The judge found the plaintiff could not proceed on that claim because it was undisputed that Ralph’s non-standard election of benefits had not “formally” occurred under the terms of the Raytheon plan.

“Because the Power of Attorney was processed by Raytheon after Mr. Smith’s death, it no longer functioned as a mechanism by which Dr. McCoy could act for him,” Woodlock wrote. “Therefore, she could not have made a different election on his behalf.”

However, the judge concluded that the plaintiff could proceed with her claim for breach of fiduciary duty under ERISA §502(a)(3). The statute authorizes a participant, beneficiary or fiduciary “(A) to enjoin any act or practice which violates any provision of this subchapter or the terms of the plan, or (B) to obtain other appropriate equitable relief.”

Woodlock recognized that a fact issue existed as to whether the alleged “misdeeds” by the Raytheon benefits center involved the exercise of fiduciary duties.

“A reasonable factfinder could conclude that at least one of the actions alleged to have been undertaken by Raytheon was more than purely administrative or ministerial,” Woodlock wrote. “It appears the Benefits Center exercised functional authority over Mr. Smith’s access to benefits, such that Raytheon had a fiduciary duty in that respect.”

Next, the judge found three alleged actions by the benefits center that could relate to breaches of fiduciary duties. First, the judge cited the benefits center’s alleged failure to process the power of attorney in an expeditious manner.
“If the Benefits Center was a purely administrative body performing a ministerial task (i.e., inputting the Power of Attorney without further review) I find it unlikely that Mr. Smith’s Power of Attorney could not have been approved more expeditiously under these circumstances,” Woodlock wrote.

As to the second ground, the judge found problematic a benefits center representative allegedly telling the plaintiff that Ralph could make his retirement elections over the phone, notwithstanding plan language requiring such non-standard elections to be made in writing.

“From the Plaintiffs’ Complaint, it could plausibly be inferred that Mr. Smith and Dr. McCoy never received the Plan documents, and Raytheon bears responsibility for not providing those documents or properly training the Benefits Center to communicate the terms of the Plan correctly,” Woodlock wrote.

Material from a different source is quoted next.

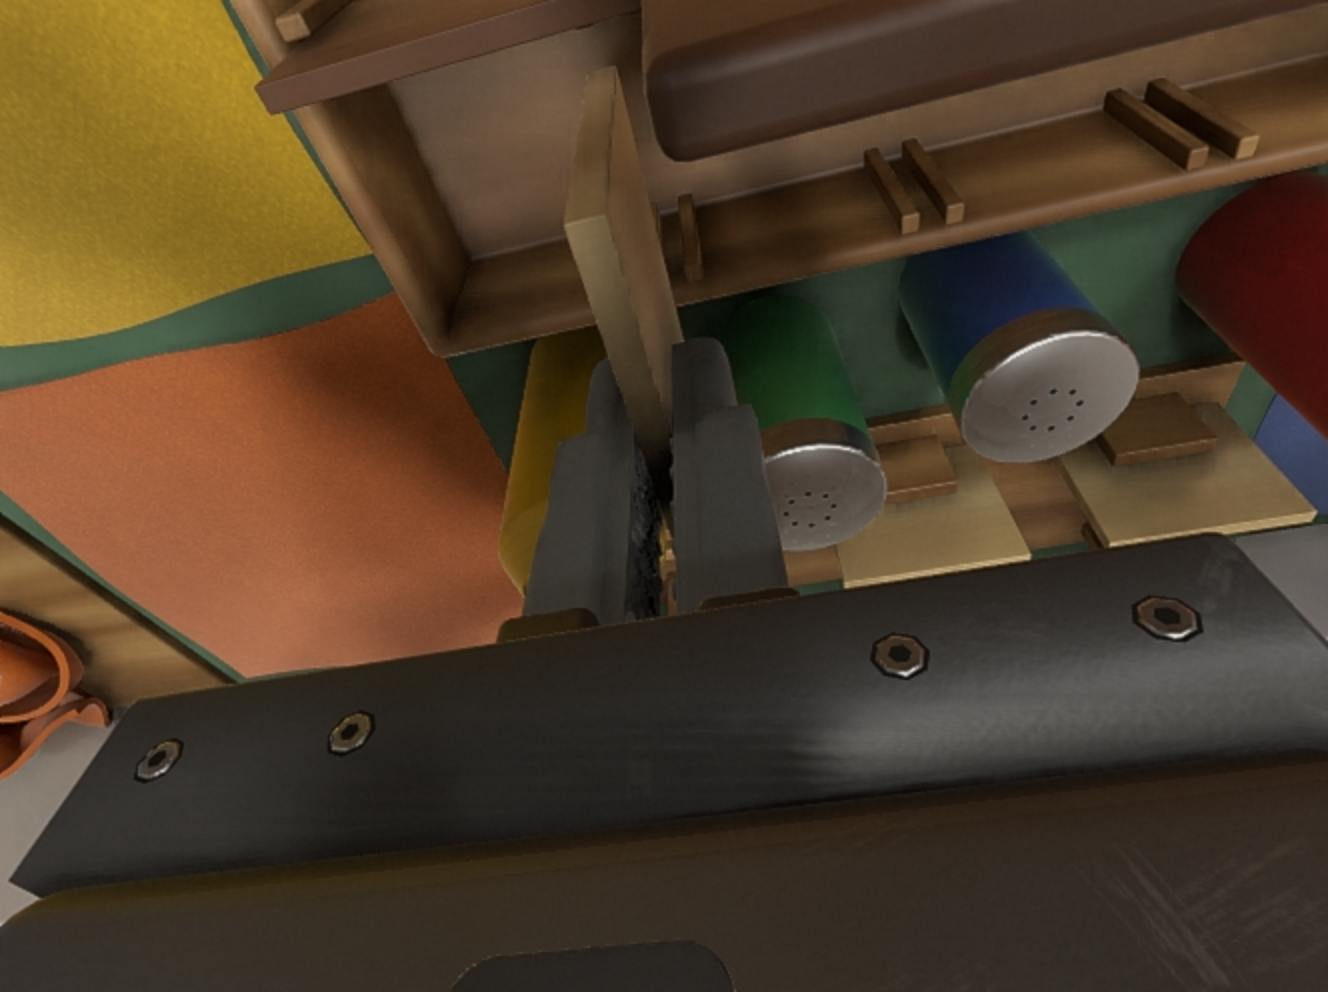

As a third plausible ground for breach of fiduciary duty, the judge cited the benefits center’s alleged overall failure to advise, fully and accurately, the plaintiff and Ralph of the necessary steps to effectuate Ralph’s benefits election.
Raytheon argued that even if the plaintiff adequately pleaded breach of fiduciary duty, she was foreclosed from obtaining the monetary relief she sought because §502(a)(3) authorizes only equitable remedies.

Woodlock recognized that judges in the 1st Circuit were divided on whether the Supreme Court’s discussion of surcharge in Amara was dicta or binding precedent. And while the 1st Circuit had not adopted Amara’s surcharge approach, the judge noted that three other circuits had concluded monetary damages are recoverable under the theory of surcharge when a fiduciary violates its duty under §502(a)(3).

Woodlock was persuaded by those courts that had adopted an expansive reading of Amara and, on that basis, denied Raytheon’s motion to dismiss the plaintiff’s §502(a)(3) claim.